Produce is viewed by some in the rail industry as the last long-haul, $100 billion market that intermodal has yet to penetrate. Still, over 95 percent of fresh produce is delivered by truck in the U.S.. Rail officials are counting on trucks supplies tightening, with the driver shortage continue to worsen.
Cold Train Express Intermodal Service on August 7th announced it would be suspending service at its location at the Port of Quincy, WA. Cold Train, operated by Rail Logistics of Overland Park, KS, developed a transportation program model which allowed fresh producers in the Pacific Northwest to take advantage of refrigerated rail service that moved commodities to Chicago, IL, and points beyond in a timely and efficient manner.
The Northwest is expecting large crops of pears and apples. Shippers are concerned about availability of trucks and need all the transportation options available.

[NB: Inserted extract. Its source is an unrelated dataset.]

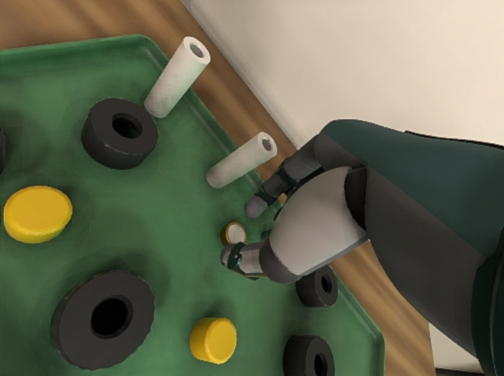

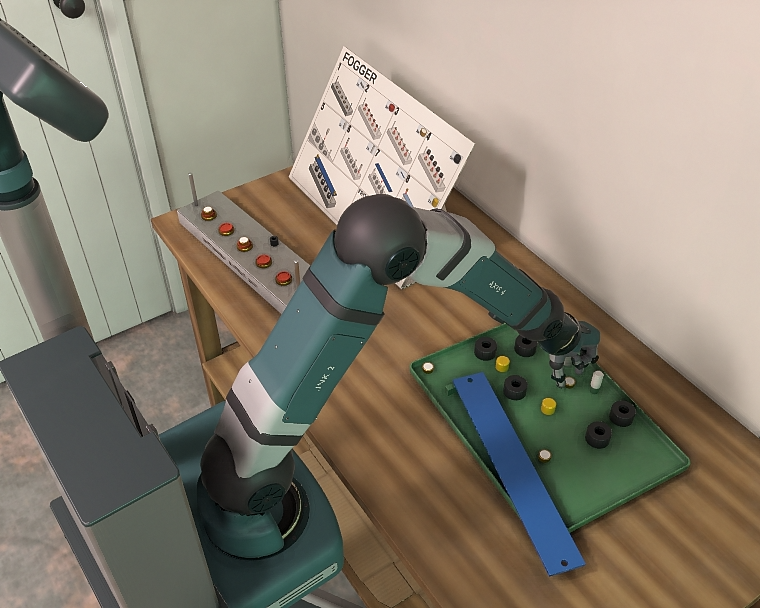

It is up in the air for the time being seeing what service Cold Train may be able to take to restore in the future. One other rail option continues to be Railex service to move fruit.
The Cold Train announcement follows a number of scheduling issues on BNSF Railway’s Northern Corridor line that have been occurring with BNSF beginning late last fall because of increased rail congestion. This has been caused by a surge of oil and coal shipments on the Northern Corridor line,” Cold Train said in a statement. “In fact, from November of 2013 to April of 2014, BNSF’s On-Time Percentage dramatically dropped from an average of over 90 percent to less than 5 percent.”

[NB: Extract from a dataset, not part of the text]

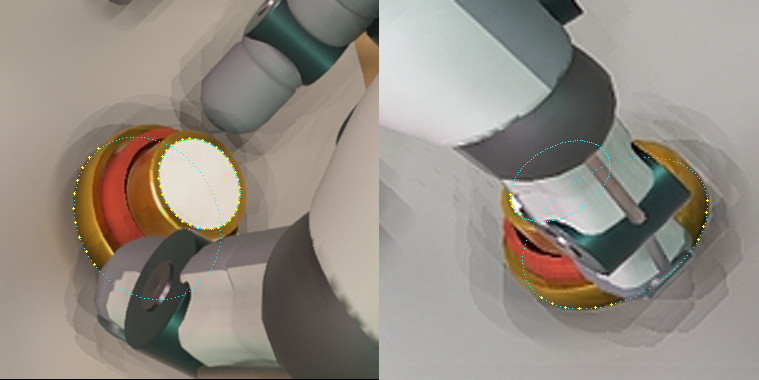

This past April, BSNF Railway announced an initial reduction in intermodal service out of Washington to one train a day with transit times being two to three days slower than prior timetables.
“As a result of the scheduling change in April, the rail transit time nearly doubled,” Cold Train stated. “Unfortunately, this caused Cold Train’s costs of equipment, fuel and other costs to double, and caused many customers — especially fresh produce shippers — to look for other transportation service options.
In fact, because of BNSF’s scheduling issues from November of 2013 until present, Cold Train lost most of its fresh produce business, including apples, onions, pears, potatoes, carrots and cherries, which was more than 70 percent of the company’s business. In addition to adversely impacting many Washington State fresh produce growers and shippers, BNSF’s scheduling changes have affected many retailers and wholesalers in the Midwest and East Coast that purchase Washington State fresh produce and frozen foods.”
According to data made available by Cold Train, use of intermodal transportation was growing from the Pacific Northwest. During 2010, Cold Train moved approximately 100 containers of perishables per month from Washington to the Midwest. By 2013, that number had risen to approximately 700 containers per month shipped from Washington and Portland, OR.
By the end of 2013, Cold Train anticipated it would be shipping 1,000 containers each month from the region.